LRT ini sedikit berbeda dengan mass rapid transit (MRT). Secara sederhana, LRT seluruhnya berjalan di atas permukaan bumi, di atas tonggak-tonggak beton yang dipasangi rel, sementara MRT sebagian masuk ke perut bumi (terowongan), membelah bukit, dan sebagian di permukaan. Kapasitasnya juga beda, MRT lebih banyak bisa memuat manusia, bisa 6 gerbong, sementara LRT lebih sedikit sekali angkut.
Perbedaan MRT dan LRT lainnya, kereta MRT berjalan di atas 2 rel dan menggunakan daya listrik dari bagian atas kereta sebagai sumber daya listrik, sama seperti pada KRL. Sementara, LRT menggunakan 3 rel dan sumber listrik dari bawah kereta.
Melansir dari Quora, LRT pertama kali kali digunakan di Manila, Filipina pada tahun 1984 setelah sebelumnya digagas oleh mantan Presiden Ferdinand Marcos. Sementara itu, MRT sendiri pertama kali hadir di Singapura pada tahun 1987.
“Wah, kalau begitu, nanti enak dong adek kalau pulang sekolah bisa naik LRT dekat bandara, trus pulang turun di Mega Mall,” sela anakku. Matanya berbinar. Dia membayangkan si kecil yang saat ini sudah kelas 1 SD akan mengikuti jejaknya bersekolah di SMAN 3.
“Haha. Insya Allah,” jawabku.
“Tapi bukan itu saja, nak. Kalau LRT udah jadi, orang bisa memilih naik itu dan meninggalkan mobil dan motor mereka dekat stasiun. Bisa juga diantar keluarganya ke stasiun. Jadi, bisa mengurangi jumlah kendaraan di jalan. Ngurangi macet. Jadi, selain kota terlihat lebih modern dan rapih, juga membantu masyarakat naik transportasi massal. Pastinya hemat BBM,” tambahku.

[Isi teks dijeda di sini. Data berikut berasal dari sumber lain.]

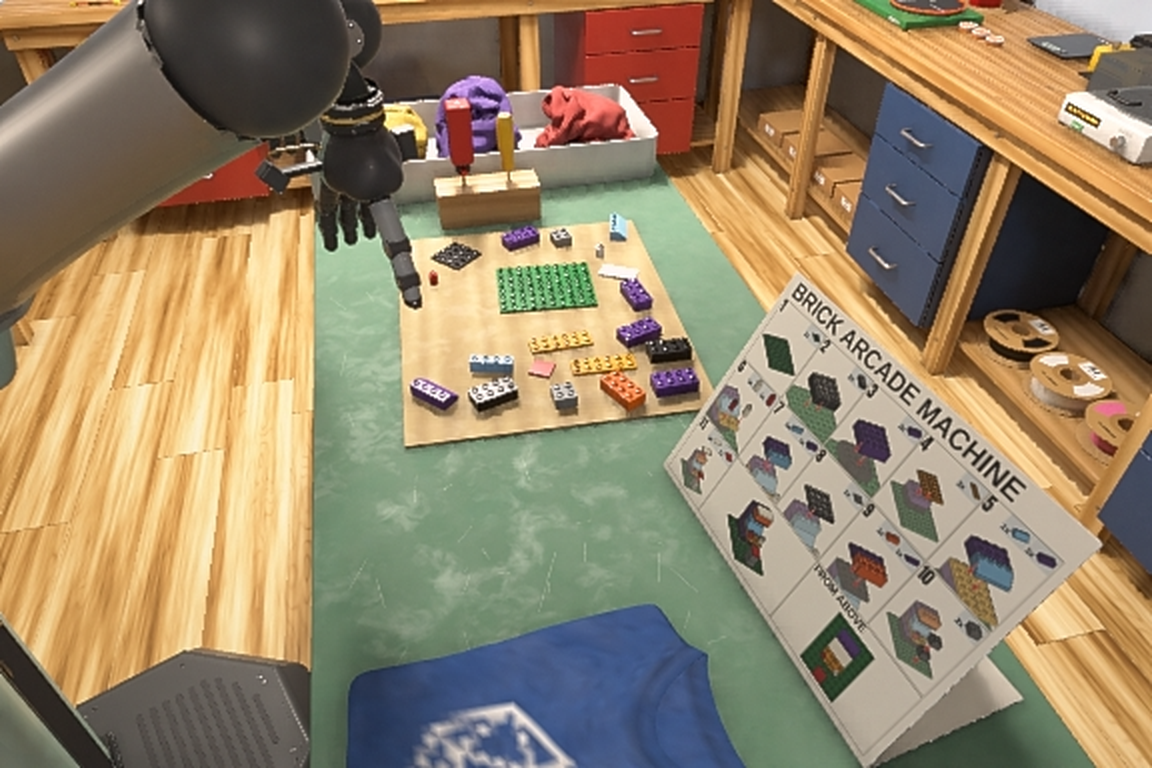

Aku lalu menambahkan bahwa kelak Bandara Hang Nadim pun akan lebih modern. Saat ini, pengerjaan terminal 2 sudah dimulai. Proyek bersama Incheon International (Korsel) dengan PT Angkasa Pura dan BP Batam itu diperkirakan akan rampung tahun 2025. Pengelolanya Incheon, salah satu pengelola bandara terbaik di dunia.
Pembuatan terminal 2 sebagai upaya BP Batam untuk mengantisipasi beberapa penerbangan internasional dari dan ke Batam. Terminal 1 yang sudah ada hanya mampu menampung 6 juta penumpang pertahun. Jika ditambah dengan terminal 2, maka bisa menampung 20 juta setiap tahunnya.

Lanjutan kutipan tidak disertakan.